Posts by Syre


    Kemper has given us the gift of extremely realistic sounding amp sound in a 3U rack box with zero stage volume. These guys that are turning their cab sims off and pumping 600W into a 4X12 are refusing the keys to the kingdom. They are enslaved to an antiquated paradigm.


    This concludes this episode of Dr. Lackey's "You're doing it wrong!" :D


    I'm not enslaved to anything or anyone. Actually I'm free enough to use a cab even if the fanboys don't like me to ;)

    I use my Kemper as a classic amp top, so what i need are direct amp profiles from the speaker output. I'm already overloaded with great studio profiles.
    So +1 for merged.

    Could talk a lot of bla, but it's all in the forum. To make it short: My personal conclusion is that Kempers own powered rack is the best way to go. P.A. amps color the sound too much, tube power amps reduce the Kemper to a preamp, built in 3rd party amps can't use the power amp boost. Go with the solution Kemper offers to you for maximum compatibility.

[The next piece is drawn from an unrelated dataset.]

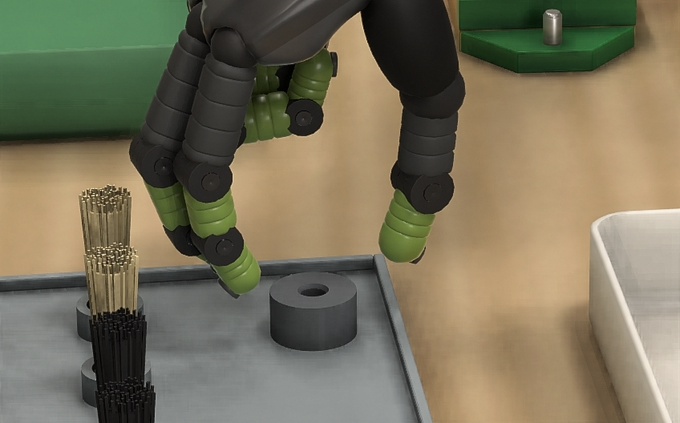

    [quote='Syre','http://www.kemper-amps.com/forum/index.php/Thread/19281-Direct-Profiling-Who-s-selling-their-amps/?postID=210791&#post210791']
    Something not right there? My powered kemper can blow any of my valve amps away through same cab or speaker. I've a couple of Boogies that are very loud and an original Marshall 2203 100W Superlead that is excessive and the kemper can drown them out.


    Powered Kemper has 600 Watts and and a power amp boost. Camplifier is 360 watts and no power amp boost. That's quite a difference, especially the missing boost.
    If there's a problem, then it's in the Kemper software that puts out distorted signals weaker than clean ones. Cause as i said, crunch is loud enough and clean could blow my windows out. I doubt that Kemper service or Ritter amps would find anything wrong with my system.
    I have never seen a proof that a Kemper with a Camplifier 360 and 'direct amp profiles' can keep up to a real mesa on heavy duty and, knowing the difference between tube and solid state power from experience, i highly doubted it. Let's not be fanboys and face the truth: It takes a little more to blow a mesa out of the water than 360 class D watts and a weak preamp signal ;)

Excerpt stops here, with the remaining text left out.